I’m not trying to say that black youth are uniquely misogynistic, materialistic or violent. I really like mainstream hip-hop. Often forgotten in these discussions is music that isn’t mainstream, liked by black people, and is hardly politically galvanzing. Look at most local sub-genres. Crunk from Atlanta, Hyphy from the Bay Area and Houston’s Chopped and Screwed are all examples of hip-hop at its purest. These are basically autonomous sub-cultures whose music has developed, much like in the late 70s South Bronx, as a response to specific cultural and social conditions. This is the type of music that could be used to spur political action. But when you look at the content of your average Mac Dre song, you’ll hear about smoking a lot of weed, taking a bunch of ectascy and just generally having a good time. And there’s nothing wrong with that.

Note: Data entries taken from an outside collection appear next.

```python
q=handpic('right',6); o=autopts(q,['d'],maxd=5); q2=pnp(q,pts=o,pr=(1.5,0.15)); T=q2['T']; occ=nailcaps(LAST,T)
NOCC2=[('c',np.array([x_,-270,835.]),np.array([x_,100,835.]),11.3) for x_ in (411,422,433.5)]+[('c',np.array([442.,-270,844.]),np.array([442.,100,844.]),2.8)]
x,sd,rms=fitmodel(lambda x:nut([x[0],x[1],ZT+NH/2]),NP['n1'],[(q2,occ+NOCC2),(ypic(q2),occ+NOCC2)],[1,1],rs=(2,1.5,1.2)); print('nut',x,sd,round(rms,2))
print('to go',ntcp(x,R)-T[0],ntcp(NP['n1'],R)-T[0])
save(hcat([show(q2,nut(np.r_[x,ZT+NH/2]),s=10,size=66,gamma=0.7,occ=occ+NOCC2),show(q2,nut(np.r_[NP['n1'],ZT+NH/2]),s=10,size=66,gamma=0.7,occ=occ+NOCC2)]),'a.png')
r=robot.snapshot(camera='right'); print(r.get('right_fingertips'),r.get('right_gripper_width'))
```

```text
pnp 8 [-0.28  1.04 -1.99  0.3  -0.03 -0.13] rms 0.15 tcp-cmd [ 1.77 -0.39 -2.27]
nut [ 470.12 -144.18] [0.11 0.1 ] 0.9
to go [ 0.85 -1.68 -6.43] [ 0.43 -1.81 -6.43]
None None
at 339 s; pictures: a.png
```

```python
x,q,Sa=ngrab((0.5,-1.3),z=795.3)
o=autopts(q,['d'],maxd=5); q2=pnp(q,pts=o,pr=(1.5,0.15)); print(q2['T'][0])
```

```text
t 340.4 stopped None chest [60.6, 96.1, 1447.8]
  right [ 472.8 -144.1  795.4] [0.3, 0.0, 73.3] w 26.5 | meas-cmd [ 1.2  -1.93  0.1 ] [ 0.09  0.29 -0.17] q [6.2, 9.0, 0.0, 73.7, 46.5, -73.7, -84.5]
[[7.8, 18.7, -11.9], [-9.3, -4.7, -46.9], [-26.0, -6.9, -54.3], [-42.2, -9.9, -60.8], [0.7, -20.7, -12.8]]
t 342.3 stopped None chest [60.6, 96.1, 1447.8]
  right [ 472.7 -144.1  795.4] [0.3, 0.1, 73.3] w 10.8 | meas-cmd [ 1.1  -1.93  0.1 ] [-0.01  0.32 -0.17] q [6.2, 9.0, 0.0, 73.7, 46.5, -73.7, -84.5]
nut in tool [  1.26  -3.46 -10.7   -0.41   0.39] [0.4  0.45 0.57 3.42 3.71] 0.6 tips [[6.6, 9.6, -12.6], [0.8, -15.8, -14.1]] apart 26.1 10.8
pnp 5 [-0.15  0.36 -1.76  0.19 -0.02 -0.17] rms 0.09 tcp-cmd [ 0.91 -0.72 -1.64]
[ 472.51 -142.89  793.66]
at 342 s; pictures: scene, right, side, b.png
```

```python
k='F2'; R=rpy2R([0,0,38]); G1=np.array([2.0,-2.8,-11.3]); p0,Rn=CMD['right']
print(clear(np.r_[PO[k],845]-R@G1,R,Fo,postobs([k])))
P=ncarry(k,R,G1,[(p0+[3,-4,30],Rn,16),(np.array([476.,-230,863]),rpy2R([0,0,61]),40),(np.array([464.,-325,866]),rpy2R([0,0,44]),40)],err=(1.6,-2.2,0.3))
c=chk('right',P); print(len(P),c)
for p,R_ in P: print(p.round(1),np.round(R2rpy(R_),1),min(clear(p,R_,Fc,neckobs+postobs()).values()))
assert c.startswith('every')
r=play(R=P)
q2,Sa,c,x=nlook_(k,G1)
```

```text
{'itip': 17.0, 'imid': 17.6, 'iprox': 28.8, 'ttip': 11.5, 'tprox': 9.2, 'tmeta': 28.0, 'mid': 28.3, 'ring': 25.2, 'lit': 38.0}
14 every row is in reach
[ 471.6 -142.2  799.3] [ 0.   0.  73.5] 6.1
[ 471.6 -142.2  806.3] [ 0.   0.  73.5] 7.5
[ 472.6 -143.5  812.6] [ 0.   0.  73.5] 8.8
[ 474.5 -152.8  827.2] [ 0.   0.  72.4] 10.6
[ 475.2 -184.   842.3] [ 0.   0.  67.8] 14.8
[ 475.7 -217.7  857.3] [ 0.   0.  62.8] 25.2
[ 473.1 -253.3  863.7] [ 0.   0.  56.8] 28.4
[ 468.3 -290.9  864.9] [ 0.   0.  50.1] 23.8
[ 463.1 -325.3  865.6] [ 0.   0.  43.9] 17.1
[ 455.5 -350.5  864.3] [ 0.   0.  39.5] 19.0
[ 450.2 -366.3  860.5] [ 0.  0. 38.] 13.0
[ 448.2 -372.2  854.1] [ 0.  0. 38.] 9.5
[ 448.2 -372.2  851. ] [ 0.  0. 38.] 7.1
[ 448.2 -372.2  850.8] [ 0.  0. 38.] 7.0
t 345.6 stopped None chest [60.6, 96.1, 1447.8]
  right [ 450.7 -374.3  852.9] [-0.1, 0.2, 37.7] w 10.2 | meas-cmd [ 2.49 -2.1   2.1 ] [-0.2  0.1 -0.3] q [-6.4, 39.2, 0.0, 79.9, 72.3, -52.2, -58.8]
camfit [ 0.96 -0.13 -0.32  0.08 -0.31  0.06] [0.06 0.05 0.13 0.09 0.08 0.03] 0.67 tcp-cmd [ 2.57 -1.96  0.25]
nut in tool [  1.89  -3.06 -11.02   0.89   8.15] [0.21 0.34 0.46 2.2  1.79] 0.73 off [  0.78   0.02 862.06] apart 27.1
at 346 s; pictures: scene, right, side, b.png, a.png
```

To pretend that for Hip-Hop to be genuine, it all has to sound overbearing like Immortal Technique is to do great violence to those who genuinely love hip-hop.
Is any other genre expected to be the “genuine” voice of an oppressed people or to be leveraged as a uniquely effective tool for political organization? No, and it’s unfair for hip-hop to bear that burden. It’s just music. Sometimes it’s good, sometimes it’s bad, but to pretend it’s something more than music that’s tight to listen to is to make a rather large mistake.